The ruling could emerge as one of the biggest business cases the high court has addressed in recent years. The stakes are enormous, pitting business interests against consumer advocates and trial lawyers.
Individuals could be further encouraged to bring lawsuits in state courts against makers of a wide range of products - from seat belts to cigarettes.
Companies have asserted various doctrines of pre-emption, saying they are protected from most product-liability claims if they have met federal safety approval standards. They argue that federal regulatory judgments trump state consumer safety laws, which are often tougher than Washington's standards.
"I just felt so insecure because there were so many things in everyday life that were suddenly difficult," Levine told CNN in her rural home in Marshfield, Vermont, which doubles as a recording studio. "So, instead of contending with my wonderful music business, I was contending with how to button my shirt."
Levine, 63, is co-founder and head of ReBop Records, a small independent label of mostly children's tunes. She also performed locally in bands as bass guitarist.
That ended in April 2000, when a friend drove Levine to a health clinic near her home. As had occurred on previous occasions, Levine was given promethazine (Phenergan) to treat her migraine.
In those previous cases, the drug had been injected into her muscle, but this time it was delivered via an infusion device called an IV-push. It delivered a faster-acting, higher volume of the medication to her wrist, through plastic tubing attached to a curved needle.
The needle was supposed to be inserted directly into a vein, but somehow an artery became infected.
"That was the beginning of the end," said Levine.
Soon after she left the clinic, "the arm felt all wrong. It hurt, and when I looked down it seemed swollen." As tissue died, her hand and wrist turned black and, six weeks later, doctors amputated.
Vermont's highest court eventually affirmed a lower court's $6.7 million judgment against Wyeth. "We hold that the jury's verdict against defendant did not conflict with the FDA's labeling requirements for Phenergan," that court concluded, "because defendant could have warned against IV-push administration without prior FDA approval."
The company noted the drug was approved in 1955 and has been used by 200 million patients. Company lawyers told the high court there were instances where the IV-push method is "medically warranted."

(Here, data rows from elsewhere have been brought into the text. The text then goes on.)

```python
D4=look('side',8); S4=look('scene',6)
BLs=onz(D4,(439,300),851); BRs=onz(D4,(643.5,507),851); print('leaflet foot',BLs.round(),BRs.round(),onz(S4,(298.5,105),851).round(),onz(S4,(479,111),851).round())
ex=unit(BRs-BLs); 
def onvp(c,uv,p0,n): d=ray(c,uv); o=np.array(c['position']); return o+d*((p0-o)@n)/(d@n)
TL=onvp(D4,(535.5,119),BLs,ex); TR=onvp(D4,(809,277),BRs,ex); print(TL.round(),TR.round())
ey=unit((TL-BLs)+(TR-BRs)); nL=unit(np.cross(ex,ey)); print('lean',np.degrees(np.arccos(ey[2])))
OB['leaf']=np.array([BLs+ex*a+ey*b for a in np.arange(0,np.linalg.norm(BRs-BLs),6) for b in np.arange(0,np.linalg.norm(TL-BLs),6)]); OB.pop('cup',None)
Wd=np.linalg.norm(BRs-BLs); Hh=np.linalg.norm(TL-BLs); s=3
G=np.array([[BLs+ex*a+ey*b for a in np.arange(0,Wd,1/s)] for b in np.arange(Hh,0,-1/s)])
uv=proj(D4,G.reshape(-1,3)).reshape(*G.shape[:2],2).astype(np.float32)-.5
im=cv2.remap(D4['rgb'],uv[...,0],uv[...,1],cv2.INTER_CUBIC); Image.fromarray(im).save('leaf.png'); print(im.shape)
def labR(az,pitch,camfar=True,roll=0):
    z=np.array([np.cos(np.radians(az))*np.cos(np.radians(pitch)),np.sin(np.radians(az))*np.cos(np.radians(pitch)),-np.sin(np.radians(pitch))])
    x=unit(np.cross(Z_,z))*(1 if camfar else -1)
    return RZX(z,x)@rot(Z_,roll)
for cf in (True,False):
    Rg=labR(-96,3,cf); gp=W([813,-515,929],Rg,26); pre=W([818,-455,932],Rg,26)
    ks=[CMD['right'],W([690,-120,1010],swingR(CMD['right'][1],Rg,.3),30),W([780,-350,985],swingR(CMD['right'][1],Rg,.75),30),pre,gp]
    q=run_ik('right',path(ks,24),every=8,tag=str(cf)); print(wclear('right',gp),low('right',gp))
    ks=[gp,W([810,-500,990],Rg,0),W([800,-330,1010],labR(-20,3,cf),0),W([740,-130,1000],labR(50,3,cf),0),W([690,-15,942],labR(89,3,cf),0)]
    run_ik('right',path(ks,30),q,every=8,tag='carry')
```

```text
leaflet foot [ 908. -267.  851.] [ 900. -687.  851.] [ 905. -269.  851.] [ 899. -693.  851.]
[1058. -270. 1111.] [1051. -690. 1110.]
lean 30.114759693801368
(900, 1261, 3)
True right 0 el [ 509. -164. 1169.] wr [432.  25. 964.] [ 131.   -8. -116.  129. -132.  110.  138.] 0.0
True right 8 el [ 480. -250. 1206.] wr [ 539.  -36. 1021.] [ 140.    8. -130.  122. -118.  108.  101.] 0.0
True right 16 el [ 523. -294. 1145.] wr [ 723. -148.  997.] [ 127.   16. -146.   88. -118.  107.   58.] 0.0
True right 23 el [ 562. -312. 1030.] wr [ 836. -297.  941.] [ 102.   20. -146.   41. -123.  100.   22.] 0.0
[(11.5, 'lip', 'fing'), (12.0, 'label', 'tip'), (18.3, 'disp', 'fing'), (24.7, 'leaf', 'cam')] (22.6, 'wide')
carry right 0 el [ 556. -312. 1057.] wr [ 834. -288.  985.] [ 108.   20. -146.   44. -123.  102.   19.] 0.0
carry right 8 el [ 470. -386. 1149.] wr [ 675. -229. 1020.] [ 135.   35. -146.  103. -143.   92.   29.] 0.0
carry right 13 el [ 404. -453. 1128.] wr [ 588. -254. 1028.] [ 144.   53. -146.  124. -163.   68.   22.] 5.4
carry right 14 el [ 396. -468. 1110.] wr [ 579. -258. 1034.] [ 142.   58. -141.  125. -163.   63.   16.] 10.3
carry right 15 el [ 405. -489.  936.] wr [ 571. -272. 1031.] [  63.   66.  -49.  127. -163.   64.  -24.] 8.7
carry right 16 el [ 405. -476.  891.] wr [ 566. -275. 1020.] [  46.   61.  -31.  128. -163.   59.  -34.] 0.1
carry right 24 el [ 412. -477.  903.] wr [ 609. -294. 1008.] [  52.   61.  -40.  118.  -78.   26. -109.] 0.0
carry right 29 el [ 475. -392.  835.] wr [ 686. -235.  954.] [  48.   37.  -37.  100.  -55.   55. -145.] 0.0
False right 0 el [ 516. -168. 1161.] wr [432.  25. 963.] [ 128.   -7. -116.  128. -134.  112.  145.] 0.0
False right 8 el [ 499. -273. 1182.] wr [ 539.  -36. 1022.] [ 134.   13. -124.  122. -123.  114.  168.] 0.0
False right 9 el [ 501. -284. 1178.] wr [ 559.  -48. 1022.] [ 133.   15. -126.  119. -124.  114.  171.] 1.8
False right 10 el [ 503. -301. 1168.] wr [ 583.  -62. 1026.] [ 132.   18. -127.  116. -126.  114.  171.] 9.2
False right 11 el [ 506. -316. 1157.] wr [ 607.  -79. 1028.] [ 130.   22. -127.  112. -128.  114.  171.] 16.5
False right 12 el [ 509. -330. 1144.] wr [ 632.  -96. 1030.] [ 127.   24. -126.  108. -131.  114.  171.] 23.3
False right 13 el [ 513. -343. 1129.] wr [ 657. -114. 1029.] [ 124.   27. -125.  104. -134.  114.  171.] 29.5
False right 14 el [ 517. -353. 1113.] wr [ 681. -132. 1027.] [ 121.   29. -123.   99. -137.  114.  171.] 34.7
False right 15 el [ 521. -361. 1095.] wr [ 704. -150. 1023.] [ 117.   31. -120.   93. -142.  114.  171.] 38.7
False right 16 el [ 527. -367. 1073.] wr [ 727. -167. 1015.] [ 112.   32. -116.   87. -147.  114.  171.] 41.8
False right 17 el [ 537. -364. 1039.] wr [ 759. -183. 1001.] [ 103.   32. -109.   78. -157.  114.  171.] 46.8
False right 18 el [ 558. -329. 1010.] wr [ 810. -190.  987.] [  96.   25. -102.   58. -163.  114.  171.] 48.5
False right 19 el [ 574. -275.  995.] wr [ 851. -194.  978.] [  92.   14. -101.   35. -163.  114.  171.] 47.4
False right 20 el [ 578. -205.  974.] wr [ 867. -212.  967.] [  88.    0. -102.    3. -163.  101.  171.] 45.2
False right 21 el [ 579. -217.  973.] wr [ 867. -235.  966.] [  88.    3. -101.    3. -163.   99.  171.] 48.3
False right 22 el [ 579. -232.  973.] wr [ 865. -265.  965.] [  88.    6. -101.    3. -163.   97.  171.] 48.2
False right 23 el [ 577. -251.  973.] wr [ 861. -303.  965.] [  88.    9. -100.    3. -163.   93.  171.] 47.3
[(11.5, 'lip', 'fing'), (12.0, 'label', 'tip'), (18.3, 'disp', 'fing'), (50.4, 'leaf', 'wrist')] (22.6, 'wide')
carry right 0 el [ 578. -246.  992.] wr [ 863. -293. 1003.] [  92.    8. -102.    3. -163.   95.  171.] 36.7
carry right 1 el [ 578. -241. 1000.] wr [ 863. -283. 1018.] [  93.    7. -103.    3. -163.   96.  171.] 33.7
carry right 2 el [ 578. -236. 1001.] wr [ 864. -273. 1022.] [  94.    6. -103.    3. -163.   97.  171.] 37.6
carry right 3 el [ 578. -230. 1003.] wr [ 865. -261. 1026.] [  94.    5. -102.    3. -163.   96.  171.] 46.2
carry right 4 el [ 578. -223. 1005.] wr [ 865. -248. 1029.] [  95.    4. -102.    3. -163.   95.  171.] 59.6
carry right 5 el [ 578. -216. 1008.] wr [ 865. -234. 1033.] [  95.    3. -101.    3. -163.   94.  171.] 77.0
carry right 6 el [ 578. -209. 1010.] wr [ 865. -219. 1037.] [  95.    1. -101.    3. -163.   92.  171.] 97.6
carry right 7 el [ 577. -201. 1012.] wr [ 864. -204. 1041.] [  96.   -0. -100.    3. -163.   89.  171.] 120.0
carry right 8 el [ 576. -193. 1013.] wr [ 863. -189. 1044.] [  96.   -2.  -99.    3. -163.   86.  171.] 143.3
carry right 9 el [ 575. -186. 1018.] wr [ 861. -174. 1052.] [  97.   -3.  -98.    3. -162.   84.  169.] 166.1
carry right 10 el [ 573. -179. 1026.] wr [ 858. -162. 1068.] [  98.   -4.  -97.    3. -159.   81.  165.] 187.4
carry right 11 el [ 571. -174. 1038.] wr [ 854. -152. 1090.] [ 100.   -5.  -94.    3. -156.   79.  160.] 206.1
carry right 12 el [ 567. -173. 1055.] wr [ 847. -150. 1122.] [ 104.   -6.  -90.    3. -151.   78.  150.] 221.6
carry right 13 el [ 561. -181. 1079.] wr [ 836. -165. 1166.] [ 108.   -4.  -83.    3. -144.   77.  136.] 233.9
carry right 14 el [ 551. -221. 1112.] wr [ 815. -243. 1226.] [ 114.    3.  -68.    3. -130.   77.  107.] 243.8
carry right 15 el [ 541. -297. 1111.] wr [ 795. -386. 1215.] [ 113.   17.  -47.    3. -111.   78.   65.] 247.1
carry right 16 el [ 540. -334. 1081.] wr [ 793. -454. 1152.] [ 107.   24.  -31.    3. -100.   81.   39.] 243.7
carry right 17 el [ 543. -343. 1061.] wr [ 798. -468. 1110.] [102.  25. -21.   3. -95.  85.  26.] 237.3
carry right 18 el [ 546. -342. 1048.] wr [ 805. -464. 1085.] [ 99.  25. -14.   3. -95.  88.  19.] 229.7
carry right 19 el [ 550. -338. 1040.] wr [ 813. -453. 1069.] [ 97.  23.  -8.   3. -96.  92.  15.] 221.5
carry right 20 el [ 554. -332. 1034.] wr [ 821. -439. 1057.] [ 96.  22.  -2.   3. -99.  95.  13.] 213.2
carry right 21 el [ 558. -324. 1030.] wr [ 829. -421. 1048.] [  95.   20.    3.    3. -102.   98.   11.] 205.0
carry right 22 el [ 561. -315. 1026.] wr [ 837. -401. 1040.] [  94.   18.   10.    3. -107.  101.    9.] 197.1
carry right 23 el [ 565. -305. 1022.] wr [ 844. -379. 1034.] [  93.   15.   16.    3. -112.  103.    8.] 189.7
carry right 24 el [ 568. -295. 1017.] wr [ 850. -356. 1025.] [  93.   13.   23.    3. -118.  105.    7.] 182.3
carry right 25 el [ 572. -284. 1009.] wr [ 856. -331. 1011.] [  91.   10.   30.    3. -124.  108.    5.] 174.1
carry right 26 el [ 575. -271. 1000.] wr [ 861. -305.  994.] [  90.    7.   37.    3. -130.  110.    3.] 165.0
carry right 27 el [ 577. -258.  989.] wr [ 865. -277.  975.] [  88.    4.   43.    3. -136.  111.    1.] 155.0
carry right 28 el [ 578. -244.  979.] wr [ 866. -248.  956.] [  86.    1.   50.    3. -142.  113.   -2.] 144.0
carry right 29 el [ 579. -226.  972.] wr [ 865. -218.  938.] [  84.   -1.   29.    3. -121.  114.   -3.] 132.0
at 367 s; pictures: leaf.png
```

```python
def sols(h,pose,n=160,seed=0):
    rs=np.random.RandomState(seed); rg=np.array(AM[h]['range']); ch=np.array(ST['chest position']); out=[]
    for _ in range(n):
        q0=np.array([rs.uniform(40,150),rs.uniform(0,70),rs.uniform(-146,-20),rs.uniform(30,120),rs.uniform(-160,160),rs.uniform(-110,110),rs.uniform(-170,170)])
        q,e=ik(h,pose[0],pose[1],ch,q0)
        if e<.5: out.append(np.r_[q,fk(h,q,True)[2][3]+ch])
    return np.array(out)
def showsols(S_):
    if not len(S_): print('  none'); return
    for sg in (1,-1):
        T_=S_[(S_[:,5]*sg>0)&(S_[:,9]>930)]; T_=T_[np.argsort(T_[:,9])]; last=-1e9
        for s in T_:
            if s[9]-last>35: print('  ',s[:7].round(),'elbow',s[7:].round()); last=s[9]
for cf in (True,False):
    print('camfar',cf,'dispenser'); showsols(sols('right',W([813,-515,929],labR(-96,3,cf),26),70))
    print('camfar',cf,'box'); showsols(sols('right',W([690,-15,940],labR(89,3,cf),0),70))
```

"We believed that federal law prohibited the company from revising its product label as the Vermont court required, and we regret that the Supreme Court disagreed," said Bert Rein, who argued the case before the justices for Wyeth. "The medical and scientific experts at FDA are in the best position to weigh the risks and benefits of a medicine and to assess how those risks and benefits should be described in the product's label."
The Bush administration had supported the drugmaker, and government lawyers told the justices the FDA conducts a thorough safety review before granting approval. That gives pharmaceutical companies the go-ahead to manufacture and market their products, free from concern about liability lawsuits in state court, they argued.
Wyeth officials said they believed they were prohibited from changing the label without FDA approval, a notion Levine's lawyers rejected.
Wyeth no longer manufactures Phenergan.
The high court has recently begun a push to address broader pre-emption conflicts, accepting cases ranging from medical devices to cigarette advertising.
The case heard this week is Wyeth v. Levine (06-1249).